Our Place, which caters to an area with the highest welfare rate in the state, has used clothing racks that would be the envy of some vintage clothing stores and a food cellar filled with cans, diapers and pounds of frozen ground turkey.

Blankets, food and clothes are available to the poor in any part of the city. Our Place gave away 5,068 pieces of clothing in November and gave 21 families some form of financial aid that same month.

“You’d be surprised how many come in here without soles on their shoes,” said Elizabeth Grebe, 87, a volunteer at Our Place.

OMEGA and Caritas also offer assistance to the elderly and housebound. With a phone call, volunteers will sweep, clean, mow or paint.

“When a volunteer goes out, they take a lot more than the lawn mower,” said Caritas director Sue Robinson, her office crowded with rolls of toilet paper.

“It tells them, someone in their neighborhood knows you, someone cares. It really causes people to get hopeless when they can’t mow their law, do their clothes.”

On her desk is a log of volunteer hours. “Drove to dentist appt. - 1-1/2 hours,” one entry confesses in tight, shy hand-writing.

“This is a very low-key type of thing,” said Wozny, who asked that a reporter not accompany him when he took a housebound, elderly couple on a Saturday drive to Lake Coeur d’Alene. “It is the unseen part of the community that needs help.”

Center directors say that part of the community is growing, in part because of a cut in government money. A key federal program which gives heating-bill money was cut 35 percent, according to according to Margaret Belote, energy director for the Spokane Neighborhood Action Program, which distributes money for the grants.

Because an increased demand for bill assistance, OMEGA, which has a $20,000 budget for services, ran out of cash this winter. Our Place and Caritas are both being tight-fisted.

“I’m concerned that we are doing what we can do now and our resources are strained to the limit now,” said Craig Bartmess, director of OMEGA. “It might mean we are forced to turn more and more people away. I hope not.”

That would be disastrous for Virginia Brown, a West Central mother of two who asked Our Place for help with her heating bill.

She moved to back to her native Spokane in January to escape an abusive boyfriend in Colorado.

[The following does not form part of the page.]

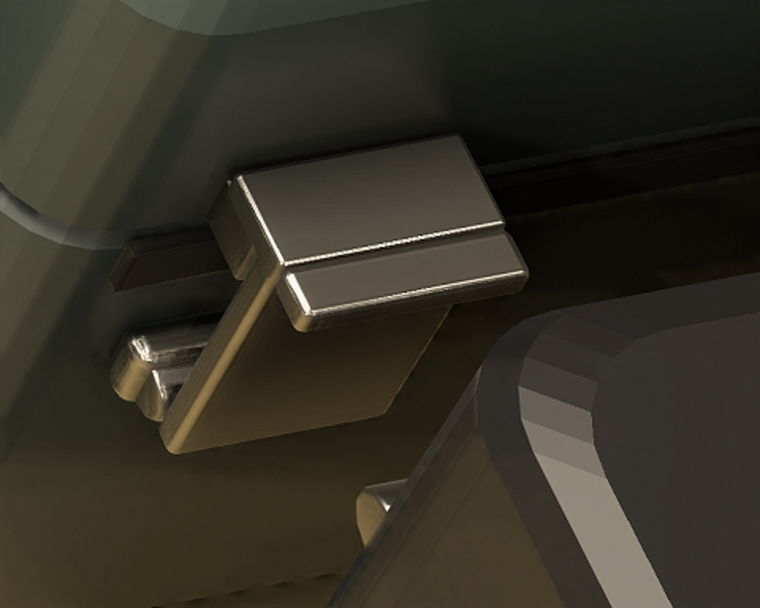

She mistakenly thought heat was included with her $295 a month rent on a one-bedroom West Central apartment.

She learned last week that heat was being shut off and she would have to pay $110 to get it turned on. She came to the only place she could - Our Place.

“I’m home, no bruises, my kids are happy,” said Brown, with a shirt for her 12-year-old boy under her arm. “It’s just a speed bump along the way. These people are so great when you need help.”